Uma pesquisa do Pacto Global das Nações Unidas em parceria com a Russel Reynolds mostra que 92% de mais de 2000 CEOs acreditam que internalizar questões sociais, ambientais e de governança nas empresas é crítico para o sucesso. No entanto, apenas 21% dizem que suas empresas estão sendo efetivas nisso. Temos aqui o que chamamos de lacuna de retorica. Importante, mas não fazem. Isso pode levar a várias conclusões, como, pode ser que falam o que não acreditam ou a falta de preparo para encararem o desafio.

Na interação com CEOs, conselheiros e conselheiras, percebo que há certo reconhecimento da importância de temas ESG, mas ainda não entenderam o novo Zeitgeist. Muitos ainda estão na fase da negação.


Nessa linha, a pesquisa da Russel mencionada acima, aponta que os líderes necessários para essa transição demonstram quatro atributos críticos: Pensamento sistêmico multinível, Inclusão das partes interessadas, Inovação disruptiva e Ativação de longo prazo.


Perfil dos executivos brasileiros traçado por Betania Tanure mostra apenas 7% dos executivos brasileiros dos mais de 500 CEOs analisados são CEO estadista. Esse perfil, segundo sua metodologia, possui capacidade de gerar resultado para o negócio, um olhar para cuidar do time, e uma visão sistêmica de como contribuir para os problemas da sociedade. Estenderia isso aos conselheiros.

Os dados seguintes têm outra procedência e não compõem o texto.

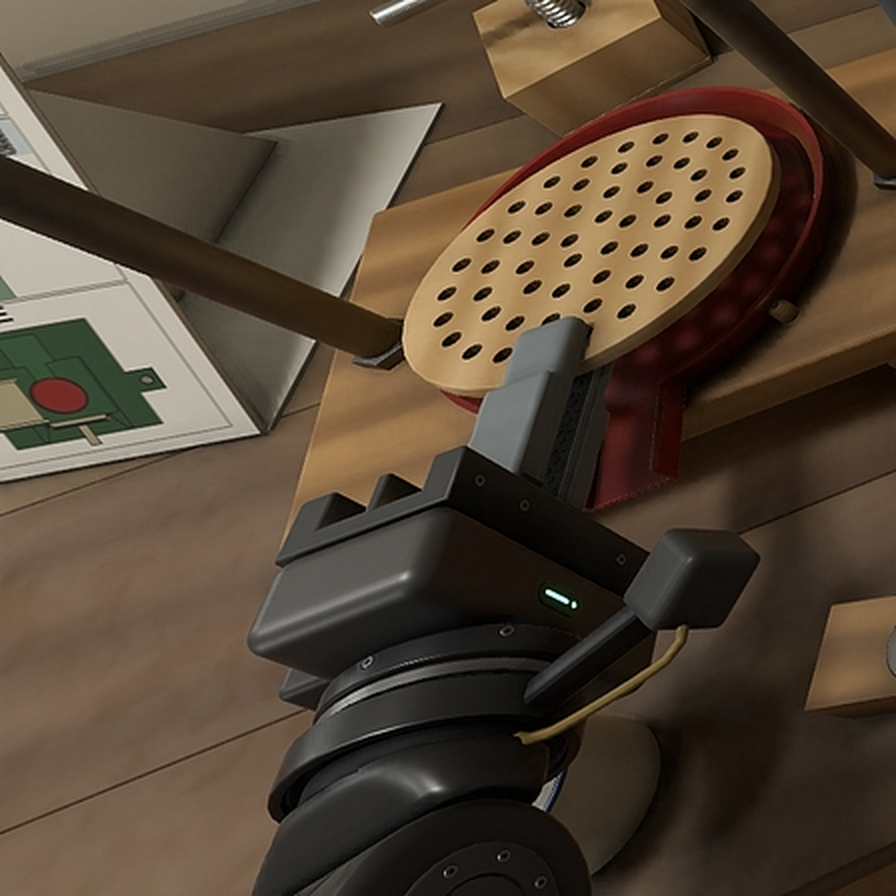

Tão conhecido por seus livros de estratégia, o professor Michael Porter, desde os anos 2000 esclarece que empresas precisam atuar mais junto à sociedade, o seu evento foi justamente sobre a transição da economia de acionistas para a economia de stakeholders. Termo insistentemente trazido por Klaus Scwab, fundador do Fórum Econômico Mundial.

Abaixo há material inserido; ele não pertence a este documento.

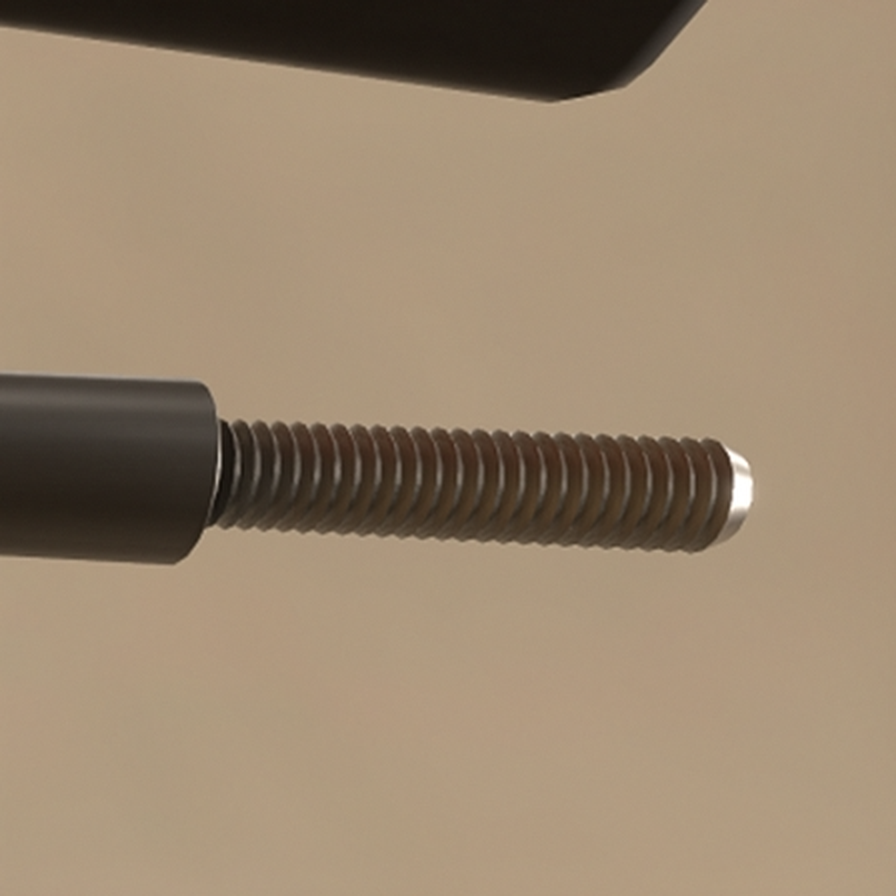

Larry Fink, fundador e CEO da BlackRock – empresa com 9 trilhões de dólares sob gestão – comentou sobre a guinada em direção à sustentabilidade que não fez nada de muito inovador senão, escutar a sociedade.


O mesmo porto em Boston foi palco da Festa do Chá, uma rebelião de imigrantes das colônias que entendiam gozar de poucos direitos, e que o produto do seu trabalho servia a um único objetivo: enriquecer a metrópole. Esse é um dos momentos mais importantes na construção do movimento que levou à independência dos EUA.


Não se enganem, também estamos num momento de disrupção. Temos que, como líderes empresariais, escolher o lado da história.


*Carlo Pereira é diretor executivo da Rede Brasil do Pacto Global da ONU. No Pacto Global da ONU, é membro do Conselho Global das Redes Locais e lidera o Conselho Regional na América Latina e Caribe.